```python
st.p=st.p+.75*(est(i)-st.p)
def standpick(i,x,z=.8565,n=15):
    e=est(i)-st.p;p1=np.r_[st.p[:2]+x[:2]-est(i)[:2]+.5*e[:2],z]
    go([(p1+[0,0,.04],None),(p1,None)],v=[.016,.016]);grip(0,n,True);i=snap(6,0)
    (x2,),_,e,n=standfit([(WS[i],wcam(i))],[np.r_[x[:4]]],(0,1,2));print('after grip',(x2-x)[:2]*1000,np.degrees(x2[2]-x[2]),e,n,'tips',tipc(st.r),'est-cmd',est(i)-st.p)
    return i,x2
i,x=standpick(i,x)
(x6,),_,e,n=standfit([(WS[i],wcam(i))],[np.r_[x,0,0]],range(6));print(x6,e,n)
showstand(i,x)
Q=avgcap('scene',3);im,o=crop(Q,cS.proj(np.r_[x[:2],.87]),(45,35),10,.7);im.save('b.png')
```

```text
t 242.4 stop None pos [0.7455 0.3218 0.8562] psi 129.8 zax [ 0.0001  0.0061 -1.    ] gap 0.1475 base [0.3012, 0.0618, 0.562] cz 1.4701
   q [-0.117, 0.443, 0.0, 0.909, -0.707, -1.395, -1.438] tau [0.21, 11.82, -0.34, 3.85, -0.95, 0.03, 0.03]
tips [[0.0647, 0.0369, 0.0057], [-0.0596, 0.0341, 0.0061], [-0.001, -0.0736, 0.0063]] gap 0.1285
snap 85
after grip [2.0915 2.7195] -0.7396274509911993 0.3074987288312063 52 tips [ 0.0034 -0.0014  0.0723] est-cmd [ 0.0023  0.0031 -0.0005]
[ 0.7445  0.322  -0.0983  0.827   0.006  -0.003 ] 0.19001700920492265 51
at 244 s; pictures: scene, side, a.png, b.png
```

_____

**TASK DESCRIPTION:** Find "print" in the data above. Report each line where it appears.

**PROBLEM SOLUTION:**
    (x2,),_,e,n=standfit([(WS[i],wcam(i))],[np.r_[x[:4]]],(0,1,2));print('after grip',(x2-x)[:2]*1000,np.degrees(x2[2]-x[2]),e,n,'tips',tipc(st.r),'est-cmd',est(i)-st.p)
(x6,),_,e,n=standfit([(WS[i],wcam(i))],[np.r_[x,0,0]],range(6));print(x6,e,n)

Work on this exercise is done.